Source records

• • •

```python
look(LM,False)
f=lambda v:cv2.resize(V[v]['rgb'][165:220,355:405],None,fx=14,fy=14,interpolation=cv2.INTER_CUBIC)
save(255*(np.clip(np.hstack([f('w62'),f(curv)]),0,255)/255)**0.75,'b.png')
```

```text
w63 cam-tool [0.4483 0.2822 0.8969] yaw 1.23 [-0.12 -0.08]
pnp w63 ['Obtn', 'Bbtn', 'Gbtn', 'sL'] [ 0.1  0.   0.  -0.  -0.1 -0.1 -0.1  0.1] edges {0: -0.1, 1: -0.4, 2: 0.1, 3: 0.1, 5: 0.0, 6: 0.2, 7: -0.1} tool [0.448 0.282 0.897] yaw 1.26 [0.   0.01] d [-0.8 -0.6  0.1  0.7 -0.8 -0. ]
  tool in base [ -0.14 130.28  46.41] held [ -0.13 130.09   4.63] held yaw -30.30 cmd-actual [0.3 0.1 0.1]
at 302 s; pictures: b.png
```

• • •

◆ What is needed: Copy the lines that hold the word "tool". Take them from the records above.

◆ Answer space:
w63 cam-tool [0.4483 0.2822 0.8969] yaw 1.23 [-0.12 -0.08]
pnp w63 ['Obtn', 'Bbtn', 'Gbtn', 'sL'] [ 0.1  0.   0.  -0.  -0.1 -0.1 -0.1  0.1] edges {0: -0.1, 1: -0.4, 2: 0.1, 3: 0.1, 5: 0.0, 6: 0.2, 7: -0.1} tool [0.448 0.282 0.897] yaw 1.26 [0.   0.01] d [-0.8 -0.6  0.1  0.7 -0.8 -0. ]
  tool in base [ -0.14 130.28  46.41] held [ -0.13 130.09   4.63] held yaw -30.30 cmd-actual [0.3 0.1 0.1]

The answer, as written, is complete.